Grace C. Grimes was a top student – she won “best performance” in six of her law school courses — and became the first-ever president of her nationally recognized trial team at the Thomas R. Kline School of Law at Drexel University.

But she has done much more: a mock trial coach, a law school teaching assistant, an instructor of constitutional law to high school students, a classroom assistant for blind students in Ghana, an intern with a criminal defense organization, a singer, an actor and a pianist.

Grimes, who worked at Kline & Specter for more than a year and a half providing litigation support as a law clerk before becoming an attorney with the firm, focuses her current practice on medical malpractice and catastrophic injury litigation.

As a student at Kline Law, Grimes won the CALI Excellence for the Future Award for Best Student Performance for coursework in Evidence; Advanced Trial Advocacy: Law and Medicine; Advanced Trial Advocacy: Trials of the Century; Education Law; Legal Methods II; and Introduction to Trial Advocacy. She was also given the award for the top student in the Civil Litigation & Dispute Resolution concentration.

Grimes won the Kline & Specter Award for Exceptional Advocacy given to the graduating student who demonstrates outstanding performance as a member of the Kline Law Trial Team. As competitor and inaugural president of the trial team, Grimes won the prestigious Texas Young Lawyers Association’s regional trial competition in 2021 and 2022 and the Best Advocate award in 2021. Her team also was a quarterfinalist in the national competition in 2021.

As an individual, Grimes competed in 2022 in the Top Gun competition, an invitation-only contest for the nation’s 16 best individual mock trial advocates. She currently serves as a coach of the trial team at Kline Law and works with students in trial advocacy and evidence to prepare them for national mock trial competitions.

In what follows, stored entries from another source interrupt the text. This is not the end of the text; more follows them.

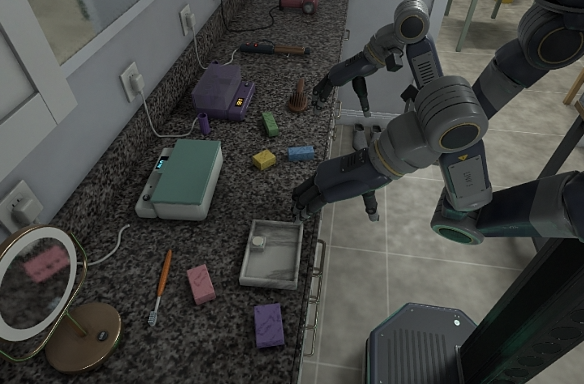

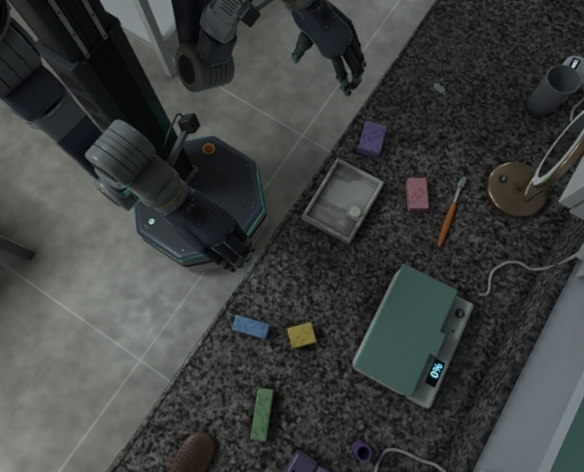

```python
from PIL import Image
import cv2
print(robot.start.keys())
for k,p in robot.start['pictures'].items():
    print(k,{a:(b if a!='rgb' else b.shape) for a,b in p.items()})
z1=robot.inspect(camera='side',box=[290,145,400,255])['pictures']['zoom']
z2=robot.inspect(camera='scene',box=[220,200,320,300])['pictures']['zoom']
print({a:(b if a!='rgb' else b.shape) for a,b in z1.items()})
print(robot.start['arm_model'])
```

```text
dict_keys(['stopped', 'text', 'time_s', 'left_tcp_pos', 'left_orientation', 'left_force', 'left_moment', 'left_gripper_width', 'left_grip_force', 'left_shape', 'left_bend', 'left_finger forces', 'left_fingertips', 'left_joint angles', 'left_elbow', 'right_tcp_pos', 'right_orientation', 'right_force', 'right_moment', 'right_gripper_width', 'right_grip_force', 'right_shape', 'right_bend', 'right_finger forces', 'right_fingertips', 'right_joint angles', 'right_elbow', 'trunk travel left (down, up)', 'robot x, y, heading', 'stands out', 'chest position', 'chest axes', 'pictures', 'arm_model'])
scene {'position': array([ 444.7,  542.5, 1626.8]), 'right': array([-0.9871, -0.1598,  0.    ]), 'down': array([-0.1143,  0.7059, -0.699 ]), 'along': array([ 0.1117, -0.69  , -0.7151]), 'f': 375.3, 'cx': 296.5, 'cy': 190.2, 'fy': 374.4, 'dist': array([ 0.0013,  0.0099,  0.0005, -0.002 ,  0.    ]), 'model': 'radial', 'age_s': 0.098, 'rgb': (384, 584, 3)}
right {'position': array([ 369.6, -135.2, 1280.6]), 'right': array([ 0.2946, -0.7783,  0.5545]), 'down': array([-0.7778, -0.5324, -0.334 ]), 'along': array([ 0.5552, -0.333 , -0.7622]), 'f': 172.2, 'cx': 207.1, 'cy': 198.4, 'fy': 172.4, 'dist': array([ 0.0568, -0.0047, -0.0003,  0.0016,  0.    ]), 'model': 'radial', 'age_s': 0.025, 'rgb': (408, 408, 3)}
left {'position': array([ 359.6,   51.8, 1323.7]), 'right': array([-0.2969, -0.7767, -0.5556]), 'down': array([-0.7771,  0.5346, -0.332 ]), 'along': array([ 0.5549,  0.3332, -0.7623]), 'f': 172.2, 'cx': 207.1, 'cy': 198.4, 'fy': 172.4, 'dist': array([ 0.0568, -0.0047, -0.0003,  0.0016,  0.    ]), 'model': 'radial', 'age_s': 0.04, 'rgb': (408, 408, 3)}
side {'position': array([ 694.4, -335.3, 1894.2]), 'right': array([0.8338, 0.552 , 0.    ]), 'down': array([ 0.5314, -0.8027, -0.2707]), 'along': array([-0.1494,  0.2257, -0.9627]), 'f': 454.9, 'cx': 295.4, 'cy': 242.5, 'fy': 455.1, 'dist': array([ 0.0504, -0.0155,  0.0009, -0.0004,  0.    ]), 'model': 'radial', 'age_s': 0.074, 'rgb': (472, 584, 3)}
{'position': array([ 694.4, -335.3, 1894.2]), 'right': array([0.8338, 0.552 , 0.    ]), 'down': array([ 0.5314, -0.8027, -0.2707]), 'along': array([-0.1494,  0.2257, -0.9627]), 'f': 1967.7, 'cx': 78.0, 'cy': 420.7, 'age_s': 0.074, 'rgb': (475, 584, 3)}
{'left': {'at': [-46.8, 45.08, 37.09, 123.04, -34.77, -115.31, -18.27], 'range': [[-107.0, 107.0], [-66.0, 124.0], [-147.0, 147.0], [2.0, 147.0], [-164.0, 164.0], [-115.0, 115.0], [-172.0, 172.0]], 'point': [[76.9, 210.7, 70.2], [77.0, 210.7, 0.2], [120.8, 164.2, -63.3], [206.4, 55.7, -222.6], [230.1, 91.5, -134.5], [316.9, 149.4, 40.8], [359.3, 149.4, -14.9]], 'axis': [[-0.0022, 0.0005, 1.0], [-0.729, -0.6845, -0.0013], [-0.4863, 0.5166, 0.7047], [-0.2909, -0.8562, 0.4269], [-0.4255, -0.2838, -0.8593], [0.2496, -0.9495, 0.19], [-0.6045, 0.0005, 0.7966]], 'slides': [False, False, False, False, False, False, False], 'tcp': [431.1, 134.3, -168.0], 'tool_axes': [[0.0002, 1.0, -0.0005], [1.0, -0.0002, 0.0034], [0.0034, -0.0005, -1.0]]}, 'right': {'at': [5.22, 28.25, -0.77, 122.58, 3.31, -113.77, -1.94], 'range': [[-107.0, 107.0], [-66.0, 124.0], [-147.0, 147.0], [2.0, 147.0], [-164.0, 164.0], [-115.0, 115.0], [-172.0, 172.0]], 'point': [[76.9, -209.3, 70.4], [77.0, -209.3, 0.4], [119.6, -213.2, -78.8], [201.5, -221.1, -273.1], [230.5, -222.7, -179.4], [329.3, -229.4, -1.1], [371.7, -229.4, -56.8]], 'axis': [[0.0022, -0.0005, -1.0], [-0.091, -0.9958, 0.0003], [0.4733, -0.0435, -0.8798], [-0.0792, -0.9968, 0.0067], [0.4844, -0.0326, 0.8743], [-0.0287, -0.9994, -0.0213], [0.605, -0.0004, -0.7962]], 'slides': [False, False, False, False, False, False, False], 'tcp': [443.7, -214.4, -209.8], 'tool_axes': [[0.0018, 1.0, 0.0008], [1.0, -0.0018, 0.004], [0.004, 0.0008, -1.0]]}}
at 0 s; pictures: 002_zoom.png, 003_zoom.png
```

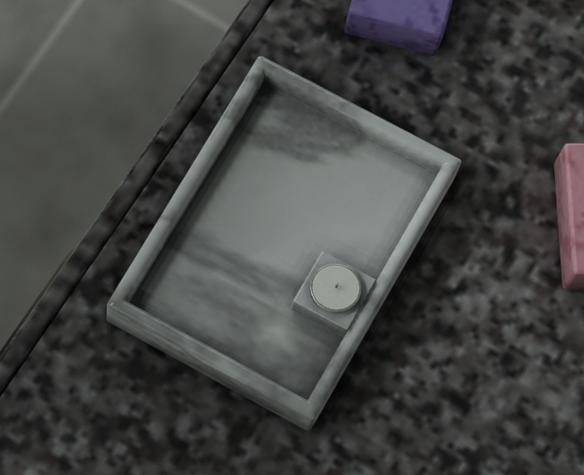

As a law student, Grimes was an assistant to two law school professors teaching Trial Advocacy, and she was a Marshall-Brennan Constitutional Literacy Project Fellow instructing a course in constitutional law to high school students at the Philadelphia Military Academy, where she also coached students for the annual moot court competition.
Grimes earned her bachelor’s degree at Barrett, the Honors College at Arizona State University. While there, she also studied abroad at the University of Ghana, where she held an internship at The Ghana Blind Union, helping blind and visually impaired students improve computer literacy and presentation skills.

While in law school, Grimes was an intern for Philadelphia VIP, a group that helps find lawyers to provide free legal services to low-income residents who face legal threats to their housing, family and income. She also interned with the Defender Association of Philadelphia, which provides legal services to 70 percent of people arrested on criminal charges in the city.

As an undergraduate, Grimes worked with the ASU Foundation raising funding for scholarships, student clubs and organizations, faculty programs, research and athletics, while she also had acting roles in training videos used to help organizations at Arizona State raise charitable funds.

Grimes was in the Honors Choir, singing first soprano, at ASU. She has also performed in the theater and has played piano since a child, an endeavor about which she says: “It is my passion, second only to trial advocacy.”